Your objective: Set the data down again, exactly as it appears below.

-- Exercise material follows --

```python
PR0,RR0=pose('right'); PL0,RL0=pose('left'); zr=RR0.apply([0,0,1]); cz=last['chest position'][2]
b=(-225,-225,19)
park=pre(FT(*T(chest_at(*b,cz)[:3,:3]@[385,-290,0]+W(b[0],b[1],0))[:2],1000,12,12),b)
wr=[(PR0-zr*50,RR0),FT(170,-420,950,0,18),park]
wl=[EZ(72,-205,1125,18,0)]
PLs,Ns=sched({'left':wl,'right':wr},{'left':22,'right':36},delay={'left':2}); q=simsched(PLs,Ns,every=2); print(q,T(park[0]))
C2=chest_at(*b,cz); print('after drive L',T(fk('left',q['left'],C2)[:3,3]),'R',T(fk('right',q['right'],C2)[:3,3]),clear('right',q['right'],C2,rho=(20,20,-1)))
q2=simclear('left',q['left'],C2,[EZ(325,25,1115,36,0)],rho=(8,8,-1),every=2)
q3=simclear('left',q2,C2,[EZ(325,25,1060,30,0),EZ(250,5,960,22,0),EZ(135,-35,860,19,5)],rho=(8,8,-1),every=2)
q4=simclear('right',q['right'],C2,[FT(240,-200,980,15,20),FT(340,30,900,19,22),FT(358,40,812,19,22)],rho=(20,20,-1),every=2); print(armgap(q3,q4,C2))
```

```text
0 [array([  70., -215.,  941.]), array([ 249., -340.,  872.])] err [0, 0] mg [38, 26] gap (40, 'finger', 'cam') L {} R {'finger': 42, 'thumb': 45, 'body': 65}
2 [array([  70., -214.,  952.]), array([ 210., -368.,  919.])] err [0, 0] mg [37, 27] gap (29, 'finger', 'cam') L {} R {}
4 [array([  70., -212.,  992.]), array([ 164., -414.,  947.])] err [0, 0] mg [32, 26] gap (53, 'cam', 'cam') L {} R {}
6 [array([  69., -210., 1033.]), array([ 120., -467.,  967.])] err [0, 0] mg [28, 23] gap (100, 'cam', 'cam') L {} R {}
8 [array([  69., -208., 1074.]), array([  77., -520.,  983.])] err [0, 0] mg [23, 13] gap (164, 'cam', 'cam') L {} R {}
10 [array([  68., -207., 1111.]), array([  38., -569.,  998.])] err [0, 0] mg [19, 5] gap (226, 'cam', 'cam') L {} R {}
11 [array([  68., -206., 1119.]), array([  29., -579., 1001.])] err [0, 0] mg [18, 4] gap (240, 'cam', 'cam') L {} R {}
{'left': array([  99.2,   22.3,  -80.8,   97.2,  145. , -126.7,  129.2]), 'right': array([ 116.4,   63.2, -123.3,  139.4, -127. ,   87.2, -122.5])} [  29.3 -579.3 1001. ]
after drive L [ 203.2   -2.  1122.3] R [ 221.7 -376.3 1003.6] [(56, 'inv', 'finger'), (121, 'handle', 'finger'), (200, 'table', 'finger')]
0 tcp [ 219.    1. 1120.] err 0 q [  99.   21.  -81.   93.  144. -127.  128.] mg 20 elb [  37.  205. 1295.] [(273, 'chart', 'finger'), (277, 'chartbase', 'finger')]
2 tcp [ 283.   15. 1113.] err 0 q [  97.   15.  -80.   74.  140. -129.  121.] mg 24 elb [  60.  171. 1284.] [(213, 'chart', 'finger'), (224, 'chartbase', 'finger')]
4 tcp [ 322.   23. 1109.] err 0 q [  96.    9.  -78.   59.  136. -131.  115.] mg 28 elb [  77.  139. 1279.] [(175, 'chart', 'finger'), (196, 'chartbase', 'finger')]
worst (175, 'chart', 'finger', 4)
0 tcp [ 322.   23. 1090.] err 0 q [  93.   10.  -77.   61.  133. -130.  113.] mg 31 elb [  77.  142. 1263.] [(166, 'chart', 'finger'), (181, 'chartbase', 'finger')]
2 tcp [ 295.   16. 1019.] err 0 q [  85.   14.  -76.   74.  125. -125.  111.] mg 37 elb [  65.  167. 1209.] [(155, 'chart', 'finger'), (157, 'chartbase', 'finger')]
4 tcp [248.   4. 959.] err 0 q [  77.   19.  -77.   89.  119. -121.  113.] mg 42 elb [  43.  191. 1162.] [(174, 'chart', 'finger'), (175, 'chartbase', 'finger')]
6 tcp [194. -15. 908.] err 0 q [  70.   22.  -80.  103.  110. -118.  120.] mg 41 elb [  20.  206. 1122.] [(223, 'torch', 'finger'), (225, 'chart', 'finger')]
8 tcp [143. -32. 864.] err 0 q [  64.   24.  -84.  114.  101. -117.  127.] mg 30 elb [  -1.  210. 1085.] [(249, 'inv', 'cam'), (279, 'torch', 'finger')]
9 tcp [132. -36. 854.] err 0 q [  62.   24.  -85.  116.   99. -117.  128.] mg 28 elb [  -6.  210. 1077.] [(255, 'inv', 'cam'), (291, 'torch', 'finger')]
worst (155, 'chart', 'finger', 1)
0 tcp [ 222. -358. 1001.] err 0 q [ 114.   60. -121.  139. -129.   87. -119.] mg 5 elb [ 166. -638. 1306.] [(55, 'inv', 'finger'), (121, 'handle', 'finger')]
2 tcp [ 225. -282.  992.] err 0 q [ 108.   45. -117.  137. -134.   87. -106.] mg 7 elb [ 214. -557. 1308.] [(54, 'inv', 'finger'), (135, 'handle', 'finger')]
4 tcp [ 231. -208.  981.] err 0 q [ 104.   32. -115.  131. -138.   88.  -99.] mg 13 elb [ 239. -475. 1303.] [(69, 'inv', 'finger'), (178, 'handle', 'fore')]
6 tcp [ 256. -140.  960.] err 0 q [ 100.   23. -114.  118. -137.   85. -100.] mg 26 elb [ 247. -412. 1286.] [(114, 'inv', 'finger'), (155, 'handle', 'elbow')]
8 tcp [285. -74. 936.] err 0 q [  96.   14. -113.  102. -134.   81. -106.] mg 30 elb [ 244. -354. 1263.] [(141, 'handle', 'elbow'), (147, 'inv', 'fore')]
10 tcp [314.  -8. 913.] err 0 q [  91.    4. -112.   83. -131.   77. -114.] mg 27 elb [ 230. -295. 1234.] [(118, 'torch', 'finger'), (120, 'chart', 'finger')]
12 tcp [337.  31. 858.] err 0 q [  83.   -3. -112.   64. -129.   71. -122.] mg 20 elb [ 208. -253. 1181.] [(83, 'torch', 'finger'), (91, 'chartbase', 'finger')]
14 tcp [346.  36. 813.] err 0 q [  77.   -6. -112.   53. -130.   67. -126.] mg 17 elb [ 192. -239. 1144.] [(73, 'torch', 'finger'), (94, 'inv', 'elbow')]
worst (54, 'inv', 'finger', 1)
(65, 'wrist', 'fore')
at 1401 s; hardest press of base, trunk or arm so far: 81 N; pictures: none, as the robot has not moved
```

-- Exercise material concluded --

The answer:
```python
PR0,RR0=pose('right'); PL0,RL0=pose('left'); zr=RR0.apply([0,0,1]); cz=last['chest position'][2]
b=(-225,-225,19)
park=pre(FT(*T(chest_at(*b,cz)[:3,:3]@[385,-290,0]+W(b[0],b[1],0))[:2],1000,12,12),b)
wr=[(PR0-zr*50,RR0),FT(170,-420,950,0,18),park]
wl=[EZ(72,-205,1125,18,0)]
PLs,Ns=sched({'left':wl,'right':wr},{'left':22,'right':36},delay={'left':2}); q=simsched(PLs,Ns,every=2); print(q,T(park[0]))
C2=chest_at(*b,cz); print('after drive L',T(fk('left',q['left'],C2)[:3,3]),'R',T(fk('right',q['right'],C2)[:3,3]),clear('right',q['right'],C2,rho=(20,20,-1)))
q2=simclear('left',q['left'],C2,[EZ(325,25,1115,36,0)],rho=(8,8,-1),every=2)
q3=simclear('left',q2,C2,[EZ(325,25,1060,30,0),EZ(250,5,960,22,0),EZ(135,-35,860,19,5)],rho=(8,8,-1),every=2)
q4=simclear('right',q['right'],C2,[FT(240,-200,980,15,20),FT(340,30,900,19,22),FT(358,40,812,19,22)],rho=(20,20,-1),every=2); print(armgap(q3,q4,C2))
```

```text
0 [array([  70., -215.,  941.]), array([ 249., -340.,  872.])] err [0, 0] mg [38, 26] gap (40, 'finger', 'cam') L {} R {'finger': 42, 'thumb': 45, 'body': 65}
2 [array([  70., -214.,  952.]), array([ 210., -368.,  919.])] err [0, 0] mg [37, 27] gap (29, 'finger', 'cam') L {} R {}
4 [array([  70., -212.,  992.]), array([ 164., -414.,  947.])] err [0, 0] mg [32, 26] gap (53, 'cam', 'cam') L {} R {}
6 [array([  69., -210., 1033.]), array([ 120., -467.,  967.])] err [0, 0] mg [28, 23] gap (100, 'cam', 'cam') L {} R {}
8 [array([  69., -208., 1074.]), array([  77., -520.,  983.])] err [0, 0] mg [23, 13] gap (164, 'cam', 'cam') L {} R {}
10 [array([  68., -207., 1111.]), array([  38., -569.,  998.])] err [0, 0] mg [19, 5] gap (226, 'cam', 'cam') L {} R {}
11 [array([  68., -206., 1119.]), array([  29., -579., 1001.])] err [0, 0] mg [18, 4] gap (240, 'cam', 'cam') L {} R {}
{'left': array([  99.2,   22.3,  -80.8,   97.2,  145. , -126.7,  129.2]), 'right': array([ 116.4,   63.2, -123.3,  139.4, -127. ,   87.2, -122.5])} [  29.3 -579.3 1001. ]
after drive L [ 203.2   -2.  1122.3] R [ 221.7 -376.3 1003.6] [(56, 'inv', 'finger'), (121, 'handle', 'finger'), (200, 'table', 'finger')]
0 tcp [ 219.    1. 1120.] err 0 q [  99.   21.  -81.   93.  144. -127.  128.] mg 20 elb [  37.  205. 1295.] [(273, 'chart', 'finger'), (277, 'chartbase', 'finger')]
2 tcp [ 283.   15. 1113.] err 0 q [  97.   15.  -80.   74.  140. -129.  121.] mg 24 elb [  60.  171. 1284.] [(213, 'chart', 'finger'), (224, 'chartbase', 'finger')]
4 tcp [ 322.   23. 1109.] err 0 q [  96.    9.  -78.   59.  136. -131.  115.] mg 28 elb [  77.  139. 1279.] [(175, 'chart', 'finger'), (196, 'chartbase', 'finger')]
worst (175, 'chart', 'finger', 4)
0 tcp [ 322.   23. 1090.] err 0 q [  93.   10.  -77.   61.  133. -130.  113.] mg 31 elb [  77.  142. 1263.] [(166, 'chart', 'finger'), (181, 'chartbase', 'finger')]
2 tcp [ 295.   16. 1019.] err 0 q [  85.   14.  -76.   74.  125. -125.  111.] mg 37 elb [  65.  167. 1209.] [(155, 'chart', 'finger'), (157, 'chartbase', 'finger')]
4 tcp [248.   4. 959.] err 0 q [  77.   19.  -77.   89.  119. -121.  113.] mg 42 elb [  43.  191. 1162.] [(174, 'chart', 'finger'), (175, 'chartbase', 'finger')]
6 tcp [194. -15. 908.] err 0 q [  70.   22.  -80.  103.  110. -118.  120.] mg 41 elb [  20.  206. 1122.] [(223, 'torch', 'finger'), (225, 'chart', 'finger')]
8 tcp [143. -32. 864.] err 0 q [  64.   24.  -84.  114.  101. -117.  127.] mg 30 elb [  -1.  210. 1085.] [(249, 'inv', 'cam'), (279, 'torch', 'finger')]
9 tcp [132. -36. 854.] err 0 q [  62.   24.  -85.  116.   99. -117.  128.] mg 28 elb [  -6.  210. 1077.] [(255, 'inv', 'cam'), (291, 'torch', 'finger')]
worst (155, 'chart', 'finger', 1)
0 tcp [ 222. -358. 1001.] err 0 q [ 114.   60. -121.  139. -129.   87. -119.] mg 5 elb [ 166. -638. 1306.] [(55, 'inv', 'finger'), (121, 'handle', 'finger')]
2 tcp [ 225. -282.  992.] err 0 q [ 108.   45. -117.  137. -134.   87. -106.] mg 7 elb [ 214. -557. 1308.] [(54, 'inv', 'finger'), (135, 'handle', 'finger')]
4 tcp [ 231. -208.  981.] err 0 q [ 104.   32. -115.  131. -138.   88.  -99.] mg 13 elb [ 239. -475. 1303.] [(69, 'inv', 'finger'), (178, 'handle', 'fore')]
6 tcp [ 256. -140.  960.] err 0 q [ 100.   23. -114.  118. -137.   85. -100.] mg 26 elb [ 247. -412. 1286.] [(114, 'inv', 'finger'), (155, 'handle', 'elbow')]
8 tcp [285. -74. 936.] err 0 q [  96.   14. -113.  102. -134.   81. -106.] mg 30 elb [ 244. -354. 1263.] [(141, 'handle', 'elbow'), (147, 'inv', 'fore')]
10 tcp [314.  -8. 913.] err 0 q [  91.    4. -112.   83. -131.   77. -114.] mg 27 elb [ 230. -295. 1234.] [(118, 'torch', 'finger'), (120, 'chart', 'finger')]
12 tcp [337.  31. 858.] err 0 q [  83.   -3. -112.   64. -129.   71. -122.] mg 20 elb [ 208. -253. 1181.] [(83, 'torch', 'finger'), (91, 'chartbase', 'finger')]
14 tcp [346.  36. 813.] err 0 q [  77.   -6. -112.   53. -130.   67. -126.] mg 17 elb [ 192. -239. 1144.] [(73, 'torch', 'finger'), (94, 'inv', 'elbow')]
worst (54, 'inv', 'finger', 1)
(65, 'wrist', 'fore')
at 1401 s; hardest press of base, trunk or arm so far: 81 N; pictures: none, as the robot has not moved
```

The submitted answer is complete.